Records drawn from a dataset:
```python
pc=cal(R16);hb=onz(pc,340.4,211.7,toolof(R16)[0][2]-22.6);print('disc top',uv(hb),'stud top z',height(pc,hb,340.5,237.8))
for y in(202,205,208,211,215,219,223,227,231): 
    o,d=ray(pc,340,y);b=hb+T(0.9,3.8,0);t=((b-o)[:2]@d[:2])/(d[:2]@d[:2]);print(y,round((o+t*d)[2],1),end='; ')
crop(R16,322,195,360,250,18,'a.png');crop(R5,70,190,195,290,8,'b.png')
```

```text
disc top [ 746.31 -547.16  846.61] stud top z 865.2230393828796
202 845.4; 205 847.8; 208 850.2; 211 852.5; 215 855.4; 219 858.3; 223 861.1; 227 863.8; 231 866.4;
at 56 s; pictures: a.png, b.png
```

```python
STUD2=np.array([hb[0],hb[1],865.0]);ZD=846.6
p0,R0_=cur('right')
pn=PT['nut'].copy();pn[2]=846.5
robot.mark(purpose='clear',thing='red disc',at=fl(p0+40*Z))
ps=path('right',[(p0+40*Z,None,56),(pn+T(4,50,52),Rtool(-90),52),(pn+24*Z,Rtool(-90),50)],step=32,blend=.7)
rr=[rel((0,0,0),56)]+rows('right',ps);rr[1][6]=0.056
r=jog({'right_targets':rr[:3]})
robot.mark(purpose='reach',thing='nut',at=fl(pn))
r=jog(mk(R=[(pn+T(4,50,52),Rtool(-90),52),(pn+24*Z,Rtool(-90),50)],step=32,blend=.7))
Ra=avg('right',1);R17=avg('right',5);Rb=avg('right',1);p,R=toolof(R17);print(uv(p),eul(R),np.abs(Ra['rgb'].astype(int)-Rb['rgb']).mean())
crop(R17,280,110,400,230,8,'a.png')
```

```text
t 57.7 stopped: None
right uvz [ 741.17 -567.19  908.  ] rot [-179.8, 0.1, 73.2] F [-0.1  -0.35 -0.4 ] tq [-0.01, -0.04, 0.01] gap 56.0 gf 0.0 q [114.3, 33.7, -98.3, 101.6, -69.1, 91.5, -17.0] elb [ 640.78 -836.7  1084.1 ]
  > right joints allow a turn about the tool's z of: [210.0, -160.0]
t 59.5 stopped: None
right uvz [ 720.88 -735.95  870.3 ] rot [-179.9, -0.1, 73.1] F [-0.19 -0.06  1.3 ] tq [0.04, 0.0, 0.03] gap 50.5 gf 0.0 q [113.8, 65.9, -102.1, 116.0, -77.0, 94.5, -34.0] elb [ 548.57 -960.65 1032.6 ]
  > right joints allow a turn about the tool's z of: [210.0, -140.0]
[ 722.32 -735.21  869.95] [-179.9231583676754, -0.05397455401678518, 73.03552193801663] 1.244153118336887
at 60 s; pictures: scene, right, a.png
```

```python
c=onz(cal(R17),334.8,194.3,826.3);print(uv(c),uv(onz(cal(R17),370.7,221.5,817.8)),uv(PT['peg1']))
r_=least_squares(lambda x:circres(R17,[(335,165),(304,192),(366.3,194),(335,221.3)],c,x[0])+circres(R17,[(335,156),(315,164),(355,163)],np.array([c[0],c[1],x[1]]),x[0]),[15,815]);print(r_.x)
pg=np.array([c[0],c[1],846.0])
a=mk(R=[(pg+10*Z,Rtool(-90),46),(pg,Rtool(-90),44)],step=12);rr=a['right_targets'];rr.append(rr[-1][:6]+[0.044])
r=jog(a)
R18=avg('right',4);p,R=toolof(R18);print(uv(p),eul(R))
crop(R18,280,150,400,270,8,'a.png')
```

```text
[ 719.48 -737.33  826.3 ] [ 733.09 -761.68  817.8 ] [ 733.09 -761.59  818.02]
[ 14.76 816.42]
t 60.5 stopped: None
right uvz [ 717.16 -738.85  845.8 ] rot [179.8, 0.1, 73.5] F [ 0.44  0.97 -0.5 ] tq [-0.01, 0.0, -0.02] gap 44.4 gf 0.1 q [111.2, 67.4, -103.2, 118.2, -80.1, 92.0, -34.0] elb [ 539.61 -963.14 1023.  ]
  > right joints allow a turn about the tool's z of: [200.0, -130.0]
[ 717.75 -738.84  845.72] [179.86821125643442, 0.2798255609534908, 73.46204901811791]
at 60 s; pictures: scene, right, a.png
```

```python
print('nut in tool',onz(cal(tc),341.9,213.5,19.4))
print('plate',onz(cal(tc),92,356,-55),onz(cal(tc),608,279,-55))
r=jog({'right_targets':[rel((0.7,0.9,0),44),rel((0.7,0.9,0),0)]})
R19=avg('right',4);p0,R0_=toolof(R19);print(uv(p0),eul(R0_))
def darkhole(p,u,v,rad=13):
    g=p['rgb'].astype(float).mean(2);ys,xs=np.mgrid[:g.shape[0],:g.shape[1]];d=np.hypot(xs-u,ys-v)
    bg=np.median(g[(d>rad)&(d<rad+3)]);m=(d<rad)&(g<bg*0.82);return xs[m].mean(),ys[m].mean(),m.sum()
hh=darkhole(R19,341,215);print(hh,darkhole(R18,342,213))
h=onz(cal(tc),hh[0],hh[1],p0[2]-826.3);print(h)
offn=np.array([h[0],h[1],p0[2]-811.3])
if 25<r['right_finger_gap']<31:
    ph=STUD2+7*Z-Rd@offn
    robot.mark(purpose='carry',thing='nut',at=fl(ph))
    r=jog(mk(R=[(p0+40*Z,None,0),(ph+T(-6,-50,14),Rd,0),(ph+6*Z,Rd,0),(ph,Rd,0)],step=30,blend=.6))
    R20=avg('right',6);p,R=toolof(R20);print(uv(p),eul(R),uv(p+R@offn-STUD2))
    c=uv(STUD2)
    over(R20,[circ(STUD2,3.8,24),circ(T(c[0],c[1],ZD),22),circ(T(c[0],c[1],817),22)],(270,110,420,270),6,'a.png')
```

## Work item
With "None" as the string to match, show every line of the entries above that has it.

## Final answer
ps=path('right',[(p0+40*Z,None,56),(pn+T(4,50,52),Rtool(-90),52),(pn+24*Z,Rtool(-90),50)],step=32,blend=.7)
t 57.7 stopped: None
t 59.5 stopped: None
t 60.5 stopped: None
    r=jog(mk(R=[(p0+40*Z,None,0),(ph+T(-6,-50,14),Rd,0),(ph+6*Z,Rd,0),(ph,Rd,0)],step=30,blend=.6))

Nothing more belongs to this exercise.